- Founded: 1972
- Dissolved: 1990
- Newspaper: al-Masira
- Ideology: Marxism Arab nationalism
- International affiliation: Arab Socialist Action Party

= Arab Socialist Action Party – Arabian Peninsula =

The Arab Socialist Action Party – Arabian Peninsula (حزب العمل الاشتراكي العربي ـ الجزيرة العربية Ḥizb al`Amal al Ishtirākiy al-`Arabiy-Al-Jazīra al`Arabiyyah), was an underground oppositional political party in Saudi Arabia. It was founded in 1972 by elements of the erstwhile Arab Nationalist Movement.

==Profile of the party==
The party was able to attract a following amongst intellectuals and middle class elements, and became a prominent force of the secular opposition. Ideologically it adhered to Marxism and Arab nationalism. It considered armed struggle as the only option to overthrow the ruling system of Saudi Arabia. The membership was predominantly Shi'ite.
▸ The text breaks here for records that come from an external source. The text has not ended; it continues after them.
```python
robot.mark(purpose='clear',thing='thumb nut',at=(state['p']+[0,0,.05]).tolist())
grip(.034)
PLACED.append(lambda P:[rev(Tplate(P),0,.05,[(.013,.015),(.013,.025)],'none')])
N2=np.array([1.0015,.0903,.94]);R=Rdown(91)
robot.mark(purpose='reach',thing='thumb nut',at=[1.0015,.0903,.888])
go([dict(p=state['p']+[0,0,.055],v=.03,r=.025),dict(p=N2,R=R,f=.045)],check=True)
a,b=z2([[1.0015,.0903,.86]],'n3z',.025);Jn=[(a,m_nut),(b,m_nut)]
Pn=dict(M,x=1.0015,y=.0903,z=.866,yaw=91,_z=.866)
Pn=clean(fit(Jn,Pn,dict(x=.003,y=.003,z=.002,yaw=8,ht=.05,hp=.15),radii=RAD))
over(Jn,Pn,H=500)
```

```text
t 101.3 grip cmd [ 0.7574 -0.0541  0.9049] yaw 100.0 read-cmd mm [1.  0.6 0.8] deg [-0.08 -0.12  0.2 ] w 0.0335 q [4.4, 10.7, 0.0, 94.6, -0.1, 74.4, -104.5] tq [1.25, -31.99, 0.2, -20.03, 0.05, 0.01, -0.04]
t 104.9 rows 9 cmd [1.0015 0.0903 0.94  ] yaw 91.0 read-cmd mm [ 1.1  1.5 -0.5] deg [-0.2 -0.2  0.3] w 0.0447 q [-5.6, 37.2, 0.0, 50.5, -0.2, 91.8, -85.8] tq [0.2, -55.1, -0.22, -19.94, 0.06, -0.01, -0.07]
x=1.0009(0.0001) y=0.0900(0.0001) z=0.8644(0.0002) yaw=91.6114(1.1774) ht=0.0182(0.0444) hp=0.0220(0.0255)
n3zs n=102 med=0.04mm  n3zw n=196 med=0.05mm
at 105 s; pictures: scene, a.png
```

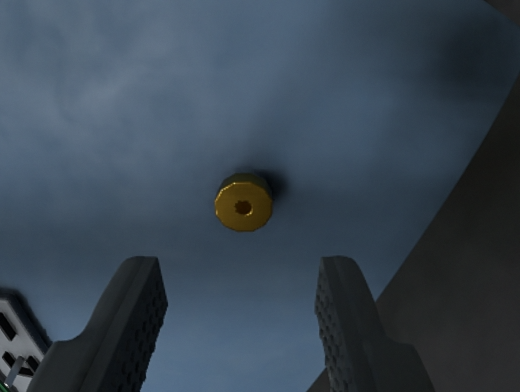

The party was able to attract former members from the People's Democratic Party, which ceased to function in the mid-1970s.

The party raised three main demands, introduction of political liberties, nationalization of oil resources, and the end to foreign military presence in Saudi Arabia. It also opposed discrimination against Shi'ites.

==Press==
The party published al-Masira as its central organ. It was printed inside Saudi Arabia clandestinely on an irregular basis. Moreover, until the 1982 crackdown, the cadres of the party were well represented amongst the staff of the legal newspaper al-Yaum (اليوم).

==Relations with PFLP==
The party was a section of the Arab Socialist Action Party, a Pan-Arab party led by the PFLP general secretary Dr George Habash. But unlike other sections of the Arab Socialist Action Party, the linkage to PFLP was weaker due to the lack of a strong PFLP presence in Saudi Arabia. By 1975, the linkage between the Saudi party and PFLP began to decline and in 1978 the Saudi party broke its affiliation with PFLP. Instead the party began orientating itself towards cooperation with other groups in the region. In 1981, the party established relations with the Communist Party in Saudi Arabia and the Popular Front for the Liberation of Bahrain in exile.

==Mecca Siege of 1979==
Five days after Islamic insurgents had seized the Grand Mosque in Mecca on 20 November 1979, the party issued a statement in Beirut, clarifying the demands of the insurgents. The party, however, denied any involvement in the act.

==1982 crackdown==
In April 1982 the party was dealt a severe blow, as Saudi state forces arrested hundreds of its members. Many of the arrested were journalists connected to the al-Yaum newspaper. In the end of 1982 an amnesty was declared for the arrested. However, several of the released had problems returning to government services or were denied travel abroad. Al-Yaum was closed down. Following the 1982 crackdown, the party critically reviewed its past performance. In January 1984 a provisional leadership was reconstituted.

By 1987 there were reports that the party had begun to reconstruct its organizational structure.

==Amnesty and dismantling==
In the 1990s, the party agreed with the government to disband, in exchange for amnesty of political prisoners. Five jailed party members were pardoned in April 1990. A group of militants of the party were pardoned on Eid-ul-Adha 1991.